Prévenir la cristallisation pour améliorer les médicaments

© 2015 EPFL/Jamani Caillet

© 2015 EPFL/Jamani Caillet

Des chercheurs de Harvard et de l’EPFL ont inventé un processus pour rendre des particules amorphes. Une avancée qui intéresse grandement l’industrie pharmaceutique.

«Les compagnies pharmaceutiques refusent chaque année de nombreux médicaments dès les premiers stades de développement, car leur faible solubilité ne leur permet d'être suffisament assimilés par le corps humain.», explique Esther Amstad. En collaboration avec une équipe de l’université d’Harvard, la chercheuse a mis au point un procédé qui rend ces particules plus hydrosolubles. Les résultats, publiés dans la prestigieuse revue Science, sont encourageants: «Avec cette technique, nous sommes en mesures d’augmenter la solubilité de ces molécules par un facteur 10.»

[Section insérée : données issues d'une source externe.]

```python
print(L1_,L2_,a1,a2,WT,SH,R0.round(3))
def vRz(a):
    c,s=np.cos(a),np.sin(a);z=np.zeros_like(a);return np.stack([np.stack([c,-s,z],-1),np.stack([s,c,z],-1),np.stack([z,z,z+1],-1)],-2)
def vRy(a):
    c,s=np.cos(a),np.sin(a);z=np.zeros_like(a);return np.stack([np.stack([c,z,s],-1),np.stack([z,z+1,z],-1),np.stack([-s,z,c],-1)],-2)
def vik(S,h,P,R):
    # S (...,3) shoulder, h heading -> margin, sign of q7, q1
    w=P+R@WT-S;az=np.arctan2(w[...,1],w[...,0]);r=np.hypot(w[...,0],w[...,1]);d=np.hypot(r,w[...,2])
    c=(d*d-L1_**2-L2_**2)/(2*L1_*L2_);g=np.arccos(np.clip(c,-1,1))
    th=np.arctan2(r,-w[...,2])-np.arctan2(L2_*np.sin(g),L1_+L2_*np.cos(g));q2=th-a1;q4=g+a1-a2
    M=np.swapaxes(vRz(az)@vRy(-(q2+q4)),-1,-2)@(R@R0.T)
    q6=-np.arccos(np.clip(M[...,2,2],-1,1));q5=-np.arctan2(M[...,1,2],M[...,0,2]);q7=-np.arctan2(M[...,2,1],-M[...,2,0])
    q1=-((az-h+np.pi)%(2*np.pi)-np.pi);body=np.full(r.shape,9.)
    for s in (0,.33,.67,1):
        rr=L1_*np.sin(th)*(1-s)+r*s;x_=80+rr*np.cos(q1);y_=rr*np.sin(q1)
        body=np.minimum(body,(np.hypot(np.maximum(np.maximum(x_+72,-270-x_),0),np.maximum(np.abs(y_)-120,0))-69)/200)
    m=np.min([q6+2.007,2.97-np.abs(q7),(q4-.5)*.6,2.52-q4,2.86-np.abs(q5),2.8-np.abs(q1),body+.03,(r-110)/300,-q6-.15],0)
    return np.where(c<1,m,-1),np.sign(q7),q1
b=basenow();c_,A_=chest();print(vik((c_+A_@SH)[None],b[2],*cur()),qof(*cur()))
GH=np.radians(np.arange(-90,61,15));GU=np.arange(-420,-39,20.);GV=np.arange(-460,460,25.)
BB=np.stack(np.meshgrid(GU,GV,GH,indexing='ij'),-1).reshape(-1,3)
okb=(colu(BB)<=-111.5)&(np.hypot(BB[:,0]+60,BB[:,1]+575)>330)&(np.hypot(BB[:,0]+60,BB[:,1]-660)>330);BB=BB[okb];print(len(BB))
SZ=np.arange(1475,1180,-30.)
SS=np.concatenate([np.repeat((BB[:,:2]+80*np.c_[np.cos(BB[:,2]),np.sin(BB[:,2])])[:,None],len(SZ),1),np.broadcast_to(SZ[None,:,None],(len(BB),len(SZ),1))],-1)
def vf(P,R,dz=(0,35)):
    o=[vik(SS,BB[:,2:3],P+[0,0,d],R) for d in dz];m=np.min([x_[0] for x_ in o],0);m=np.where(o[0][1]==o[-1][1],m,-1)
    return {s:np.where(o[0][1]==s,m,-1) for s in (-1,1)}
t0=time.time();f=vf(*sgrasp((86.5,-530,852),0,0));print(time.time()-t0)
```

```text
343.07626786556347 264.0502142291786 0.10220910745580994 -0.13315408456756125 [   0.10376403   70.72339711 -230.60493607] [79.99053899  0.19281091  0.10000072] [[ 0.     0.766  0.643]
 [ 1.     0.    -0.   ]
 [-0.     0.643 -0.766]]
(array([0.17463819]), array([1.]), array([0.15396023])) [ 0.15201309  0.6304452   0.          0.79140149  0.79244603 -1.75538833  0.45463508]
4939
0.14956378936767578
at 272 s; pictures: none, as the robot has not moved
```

Comment est-ce possible? La plupart des composés de médicaments ont des structures cristallines, c’est-à-dire que les molécules sont arrangées d’une façon très régulière. Les médicaments seraient plus solubles si les molécules étaient disposées de façon aléatoire; ces particules seraient alors considérées comme «amorphes». Le défi d’Esther Amstad a été de trouver un moyen de prévenir le phénomène de cristallisation de ces médicaments.

Deux fois la vitesse du son
«Il faut imaginer que les molécules vont naturellement se grouper sous une forme cristalline. La méthode mise au point pour supprimer ce processus est très innovante», explique Esther Amstad. Dans les faits les cristaux sont dissous dans une solution d’éthanol. Un nébuliseur, développé spécialement pour générer des nanoparticules, crée ensuite de minuscules gouttes dans un flux d’air atteignant les 600 mètres par seconde (soit près de deux fois la vitesse du son). Les gouttes sont propulsées dans des tuyaux d’une longueur de 2 cm et de l'épaisseur d'un cheveu. Grâce à la vitesse de ce vent artificiel, les gouttes d'éthanol sont évaporées si rapidement que les molecules n'ont pas assez de temps pour se réarranger sous une forme cristalline. De plus, étant donnée leur taille très réduite, ces particules se dissolvent rapidement, facilant d'autant plus leur assimilation par le corps.

Cette technique de production de nanoparticules amorphes n’est pas encore industrialisable. Pour le moment la transformation de 5 milligrammes de cristaux dure une heure. Néanmoins les applications sont nombreuses, particulièrement en pharmacologie. L’augmentation de la solubilité des médicaments signifie que le corps sera capable d’absorber plus de principes actifs, ce qui permettra donc de réduire la quantité nécessaire d’un médicament pour agir contre une pathologie donnée. Un principe qui pourrait également permettre de diminuer la quantité d’additifs utilisés dans l’industrie alimentaire.

Combattre la pollution de l’eau
L’un des effets bénéfiques imprévus de cette avancée scientifique serait de diminuer la pollution de l’eau par les médicaments. En effet, grâce à leur solubilité plus élevée, ces nouveaux médicaments composés de particules amorphes seront davantage assimilés par l’organisme. Ceci limiterait la quantité de principes actifs rejetés à travers les urines qui finissent par atteindre certains lacs ou nappes phréatiques. «Bien que cela n’était pas le but initial du projet, cela pourrait constituer une externalité positive tout à fait intéressante.», commente Esther Amstad.

Ce processus de prévention de la cristallisation mis au point par la diplômée d’ETH de Zurich pourrait avoir des perspectives très intéressantes pour la recherche fondamentale. «Grâce à ce procédé nous pourrons rendre amorphes différentes matériaux, pour étudier leurs propriétés magnétiques ou optiques.» Pour le moment, Esther Amstad et son équipe utilisent cette méthode pour mieux comprendre la cristallogenèse. Les premières étapes de ce phénomène sont très difficiles à étudier tant il est rapide. A tel point que le processus de cristallisation du matériau inorganique le plus répandu, le carbonate de calcium (CaCO3), présent dans les coquilles ou dans la craie, n'est pas encore compris. Jusqu'à quand?

Cette recherche, publiée le 28 août dans Science, a été financée par BASF à travers le North American Center for Research on Advanced Materials (NORA), dirigé par le Dr. Marc Schroeder. Outre Esther Amstad (EPFL et Harvard), les chercheurs suivants y ont participé: Manesh Gopinadhan (Yale), Chinedum O. Osuji (Yale), Michael P. Brenner (Harvard), Frans Spaepen (Harvard) et David A. Weitz (Harvard).